Après l’atterrissage, les trois alpinistes professionnels en ont presque les larmes aux yeux. La tension des derniers jours est palpable. "C’était un moment plein d’une incroyable émotion," reconnaît Mario. Décoller dans la neige et se poser dans l’herbe est toujours quelque chose de spécial. Mais pouvoir décoller de ce sommet après une expé de presque quatre jours – et surtout quand on sait qu’il n’y a qu’une poignée de jours par an où le vent en Patagonie permet un tel vol – et atterrir tous ensemble...Oui, ça doit être quelque chose de vraiment spécial. Un sentiment de parfait contentement. Un pur bonheur.
Nos trois pilotes plient leurs ailes et sont de retour à Chalten une heure plus tard. Leurs autres compagnons d’ascension arrivent tard le lendemain. Néanmoins, ils sont tous contents d’être de retour ensemble en bas au village pour trinquer à leur succès commun au sommet.
Roger: Un décollage raté ? Hors de question !
L’un dans l’autre, je suis allé au Torre avec un bon pressentiment. J’avais beaucoup d’inquiétude pour le petit spot de décollage, mais pas trop pour l’itinéraire vers le sommet. Mais j’avais tort. Les conditions pour l’ascension n’ont pas été bonnes, le sac à dos était lourd comme tout, et l’ascension une vraie bavante. Ce fut vraiment dur et exigeant, j’ai atteint mes limites! La cerise sur le gâteau était le défi du décollage. Pablo et Mario sont de meilleurs pilotes que moi. J’étais content qu’ils me laissent partir juste entre eux deux. Une fois que tu as la voile sur la tête, tu ne peux pas revenir en arrière, il n’y a pas de seconde chance. Un décollage raté ? Hors de question ! J’étais d’autant plus soulagé quand je me suis finalement trouvé en l’air. Waow! Ce qui a suivi a été un vol de rêve absolu, dans des conditions incroyablement calmes !
Mario: Un esprit d’équipe incroyable
On a grimpé comme une équipe, une grande équipe. Nos camarades de cordée qui ne volaient pas, nos amis argentins, nous ont aidé pour le décollage du sommet. C’est complètement différent quand tu sais qu’il y a quelqu’un d’autre qui t’attend là-haut. Si le décollage ne se passe pas bien, tu peux descendre en rappel avec eux. Cela te donne une marge de sécurité. Autant c’était chouette pour nous, autant j’étais désolé pour nos amis. On avait passé un super moment ensemble à la montée, et maintenant ils descendent en rappel sans nous. Le retour du Torre vers la civilisation est long, et ils arrivent tard le lendemain. C’est là que tu te rends compte encore une fois combien nous les pilotes nous sommes privilégiés d’avoir des voiles si légères et si compactes que tu peux emporter facilement avec toi.

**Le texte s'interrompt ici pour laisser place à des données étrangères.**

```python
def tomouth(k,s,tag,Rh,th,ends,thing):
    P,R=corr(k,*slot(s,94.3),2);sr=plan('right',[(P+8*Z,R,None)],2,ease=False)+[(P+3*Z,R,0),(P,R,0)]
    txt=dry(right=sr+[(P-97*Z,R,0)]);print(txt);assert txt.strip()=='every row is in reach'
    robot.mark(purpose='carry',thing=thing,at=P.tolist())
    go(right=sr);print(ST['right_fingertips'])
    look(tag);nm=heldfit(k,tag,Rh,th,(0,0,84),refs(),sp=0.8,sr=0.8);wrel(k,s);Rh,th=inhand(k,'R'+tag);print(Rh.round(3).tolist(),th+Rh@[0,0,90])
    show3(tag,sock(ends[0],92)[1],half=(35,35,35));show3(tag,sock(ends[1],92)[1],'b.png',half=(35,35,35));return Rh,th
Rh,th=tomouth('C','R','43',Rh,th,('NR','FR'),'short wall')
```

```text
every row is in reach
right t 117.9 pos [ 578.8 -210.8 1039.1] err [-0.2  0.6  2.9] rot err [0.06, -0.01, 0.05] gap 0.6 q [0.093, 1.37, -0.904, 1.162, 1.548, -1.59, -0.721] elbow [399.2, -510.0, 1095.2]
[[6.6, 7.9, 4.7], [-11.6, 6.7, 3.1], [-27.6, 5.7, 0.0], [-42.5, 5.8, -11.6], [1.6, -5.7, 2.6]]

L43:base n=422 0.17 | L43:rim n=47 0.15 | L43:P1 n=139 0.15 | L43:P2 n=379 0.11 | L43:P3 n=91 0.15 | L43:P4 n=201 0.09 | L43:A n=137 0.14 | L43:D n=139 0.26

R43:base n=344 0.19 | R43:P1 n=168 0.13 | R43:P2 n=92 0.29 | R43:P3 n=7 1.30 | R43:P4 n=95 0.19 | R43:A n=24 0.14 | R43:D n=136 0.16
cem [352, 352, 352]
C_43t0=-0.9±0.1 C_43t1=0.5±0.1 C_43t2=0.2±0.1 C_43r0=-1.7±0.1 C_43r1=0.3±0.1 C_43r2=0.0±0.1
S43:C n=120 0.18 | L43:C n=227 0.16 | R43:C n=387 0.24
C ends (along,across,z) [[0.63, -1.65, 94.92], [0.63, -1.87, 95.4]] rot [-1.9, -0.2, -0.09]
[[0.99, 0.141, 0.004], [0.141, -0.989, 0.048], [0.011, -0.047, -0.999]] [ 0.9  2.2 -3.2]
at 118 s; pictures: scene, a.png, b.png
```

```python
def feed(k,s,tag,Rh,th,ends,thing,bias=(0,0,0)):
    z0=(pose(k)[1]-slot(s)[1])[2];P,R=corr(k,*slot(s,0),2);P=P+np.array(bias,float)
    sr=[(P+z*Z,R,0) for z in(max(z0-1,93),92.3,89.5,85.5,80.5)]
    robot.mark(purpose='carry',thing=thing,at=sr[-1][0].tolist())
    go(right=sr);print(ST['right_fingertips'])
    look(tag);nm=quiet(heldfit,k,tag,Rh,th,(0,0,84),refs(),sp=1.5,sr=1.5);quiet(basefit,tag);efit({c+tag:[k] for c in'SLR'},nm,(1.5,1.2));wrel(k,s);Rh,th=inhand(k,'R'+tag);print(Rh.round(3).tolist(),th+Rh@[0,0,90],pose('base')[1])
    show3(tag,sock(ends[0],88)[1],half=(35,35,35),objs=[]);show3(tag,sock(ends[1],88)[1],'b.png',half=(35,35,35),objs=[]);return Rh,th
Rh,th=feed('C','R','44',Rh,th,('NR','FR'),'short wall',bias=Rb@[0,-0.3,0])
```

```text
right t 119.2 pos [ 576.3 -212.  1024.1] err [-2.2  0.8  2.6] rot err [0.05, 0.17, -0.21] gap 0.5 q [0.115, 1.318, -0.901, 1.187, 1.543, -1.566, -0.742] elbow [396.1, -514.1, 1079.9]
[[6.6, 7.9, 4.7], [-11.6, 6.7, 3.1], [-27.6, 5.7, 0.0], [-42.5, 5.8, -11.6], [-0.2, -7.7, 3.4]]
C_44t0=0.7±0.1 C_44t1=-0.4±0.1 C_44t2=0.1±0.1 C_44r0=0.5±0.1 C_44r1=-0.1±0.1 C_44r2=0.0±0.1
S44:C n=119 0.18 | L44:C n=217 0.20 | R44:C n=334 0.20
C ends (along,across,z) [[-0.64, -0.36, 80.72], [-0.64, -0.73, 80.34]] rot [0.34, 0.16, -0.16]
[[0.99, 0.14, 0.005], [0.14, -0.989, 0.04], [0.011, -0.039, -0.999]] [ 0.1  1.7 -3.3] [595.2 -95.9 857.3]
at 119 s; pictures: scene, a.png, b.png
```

Roger est un alpiniste de renommée internationale. Outre de nombreuses expéditions d'escalade dans le monde entier, il est surtout passionné par l'Eiger. Il y a réalisé de nombreuses premières et a déjà escaladé plus de 50 fois la fameuse face nord de l'Eiger.
En tant que pilote de biplace, Mario permet à de nombreuses personnes de réaliser leur rêve de voler. Quand il ne réalise pas ses propres rêves, il filme et photographie ceux des autres.